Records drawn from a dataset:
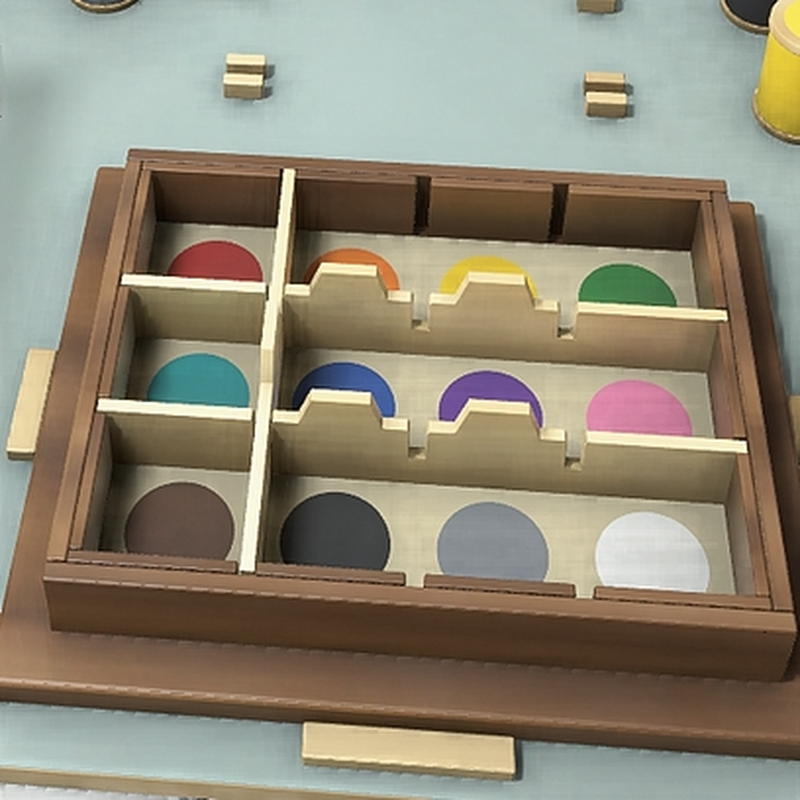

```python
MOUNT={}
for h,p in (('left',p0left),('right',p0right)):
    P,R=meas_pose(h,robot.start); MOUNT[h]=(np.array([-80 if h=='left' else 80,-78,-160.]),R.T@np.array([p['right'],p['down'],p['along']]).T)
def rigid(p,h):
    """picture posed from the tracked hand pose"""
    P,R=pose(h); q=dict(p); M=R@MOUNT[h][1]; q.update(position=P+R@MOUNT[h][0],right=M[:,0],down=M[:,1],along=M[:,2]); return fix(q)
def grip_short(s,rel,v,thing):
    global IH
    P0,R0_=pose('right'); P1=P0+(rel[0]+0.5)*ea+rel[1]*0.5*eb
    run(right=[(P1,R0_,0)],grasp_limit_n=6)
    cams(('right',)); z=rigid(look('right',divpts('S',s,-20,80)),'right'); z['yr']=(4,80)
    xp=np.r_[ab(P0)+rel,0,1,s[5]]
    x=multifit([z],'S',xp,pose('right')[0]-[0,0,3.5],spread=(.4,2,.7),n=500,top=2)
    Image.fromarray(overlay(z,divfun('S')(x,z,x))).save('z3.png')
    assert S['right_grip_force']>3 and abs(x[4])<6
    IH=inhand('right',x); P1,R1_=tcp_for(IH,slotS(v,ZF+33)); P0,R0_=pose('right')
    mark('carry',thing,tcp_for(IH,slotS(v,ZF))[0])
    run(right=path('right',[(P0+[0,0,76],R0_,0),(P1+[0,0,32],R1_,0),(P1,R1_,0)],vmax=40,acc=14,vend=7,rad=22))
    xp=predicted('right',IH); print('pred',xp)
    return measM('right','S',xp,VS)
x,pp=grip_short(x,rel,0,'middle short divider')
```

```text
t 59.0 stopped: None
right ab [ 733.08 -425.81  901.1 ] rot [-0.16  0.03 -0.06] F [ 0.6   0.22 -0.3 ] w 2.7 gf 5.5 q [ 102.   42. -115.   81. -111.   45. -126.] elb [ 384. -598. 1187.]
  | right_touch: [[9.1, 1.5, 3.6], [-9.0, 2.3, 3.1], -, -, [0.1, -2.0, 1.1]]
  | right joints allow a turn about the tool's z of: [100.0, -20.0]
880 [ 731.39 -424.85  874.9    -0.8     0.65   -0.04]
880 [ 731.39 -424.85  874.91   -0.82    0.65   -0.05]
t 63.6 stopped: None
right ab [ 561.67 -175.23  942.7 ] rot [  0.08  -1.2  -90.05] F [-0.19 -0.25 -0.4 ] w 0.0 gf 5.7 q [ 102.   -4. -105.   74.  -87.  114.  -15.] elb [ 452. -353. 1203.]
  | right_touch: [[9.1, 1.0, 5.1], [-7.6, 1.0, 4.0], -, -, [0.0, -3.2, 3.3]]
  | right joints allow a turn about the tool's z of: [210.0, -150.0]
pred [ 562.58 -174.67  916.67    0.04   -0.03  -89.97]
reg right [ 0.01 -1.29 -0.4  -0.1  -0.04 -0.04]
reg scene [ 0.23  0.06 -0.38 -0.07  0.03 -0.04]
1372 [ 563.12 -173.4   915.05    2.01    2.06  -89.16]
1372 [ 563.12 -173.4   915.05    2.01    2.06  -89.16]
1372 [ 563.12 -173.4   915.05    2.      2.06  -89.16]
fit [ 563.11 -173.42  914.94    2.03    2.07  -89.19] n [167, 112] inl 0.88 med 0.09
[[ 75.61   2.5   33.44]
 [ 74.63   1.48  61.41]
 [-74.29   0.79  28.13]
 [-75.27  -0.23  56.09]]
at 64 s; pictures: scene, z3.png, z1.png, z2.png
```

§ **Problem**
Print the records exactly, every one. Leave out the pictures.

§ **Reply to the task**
```python
MOUNT={}
for h,p in (('left',p0left),('right',p0right)):
    P,R=meas_pose(h,robot.start); MOUNT[h]=(np.array([-80 if h=='left' else 80,-78,-160.]),R.T@np.array([p['right'],p['down'],p['along']]).T)
def rigid(p,h):
    """picture posed from the tracked hand pose"""
    P,R=pose(h); q=dict(p); M=R@MOUNT[h][1]; q.update(position=P+R@MOUNT[h][0],right=M[:,0],down=M[:,1],along=M[:,2]); return fix(q)
def grip_short(s,rel,v,thing):
    global IH
    P0,R0_=pose('right'); P1=P0+(rel[0]+0.5)*ea+rel[1]*0.5*eb
    run(right=[(P1,R0_,0)],grasp_limit_n=6)
    cams(('right',)); z=rigid(look('right',divpts('S',s,-20,80)),'right'); z['yr']=(4,80)
    xp=np.r_[ab(P0)+rel,0,1,s[5]]
    x=multifit([z],'S',xp,pose('right')[0]-[0,0,3.5],spread=(.4,2,.7),n=500,top=2)
    Image.fromarray(overlay(z,divfun('S')(x,z,x))).save('z3.png')
    assert S['right_grip_force']>3 and abs(x[4])<6
    IH=inhand('right',x); P1,R1_=tcp_for(IH,slotS(v,ZF+33)); P0,R0_=pose('right')
    mark('carry',thing,tcp_for(IH,slotS(v,ZF))[0])
    run(right=path('right',[(P0+[0,0,76],R0_,0),(P1+[0,0,32],R1_,0),(P1,R1_,0)],vmax=40,acc=14,vend=7,rad=22))
    xp=predicted('right',IH); print('pred',xp)
    return measM('right','S',xp,VS)
x,pp=grip_short(x,rel,0,'middle short divider')
```

```text
t 59.0 stopped: None
right ab [ 733.08 -425.81  901.1 ] rot [-0.16  0.03 -0.06] F [ 0.6   0.22 -0.3 ] w 2.7 gf 5.5 q [ 102.   42. -115.   81. -111.   45. -126.] elb [ 384. -598. 1187.]
  | right_touch: [[9.1, 1.5, 3.6], [-9.0, 2.3, 3.1], -, -, [0.1, -2.0, 1.1]]
  | right joints allow a turn about the tool's z of: [100.0, -20.0]
880 [ 731.39 -424.85  874.9    -0.8     0.65   -0.04]
880 [ 731.39 -424.85  874.91   -0.82    0.65   -0.05]
t 63.6 stopped: None
right ab [ 561.67 -175.23  942.7 ] rot [  0.08  -1.2  -90.05] F [-0.19 -0.25 -0.4 ] w 0.0 gf 5.7 q [ 102.   -4. -105.   74.  -87.  114.  -15.] elb [ 452. -353. 1203.]
  | right_touch: [[9.1, 1.0, 5.1], [-7.6, 1.0, 4.0], -, -, [0.0, -3.2, 3.3]]
  | right joints allow a turn about the tool's z of: [210.0, -150.0]
pred [ 562.58 -174.67  916.67    0.04   -0.03  -89.97]
reg right [ 0.01 -1.29 -0.4  -0.1  -0.04 -0.04]
reg scene [ 0.23  0.06 -0.38 -0.07  0.03 -0.04]
1372 [ 563.12 -173.4   915.05    2.01    2.06  -89.16]
1372 [ 563.12 -173.4   915.05    2.01    2.06  -89.16]
1372 [ 563.12 -173.4   915.05    2.      2.06  -89.16]
fit [ 563.11 -173.42  914.94    2.03    2.07  -89.19] n [167, 112] inl 0.88 med 0.09
[[ 75.61   2.5   33.44]
 [ 74.63   1.48  61.41]
 [-74.29   0.79  28.13]
 [-75.27  -0.23  56.09]]
at 64 s; pictures: scene, z3.png, z1.png, z2.png
```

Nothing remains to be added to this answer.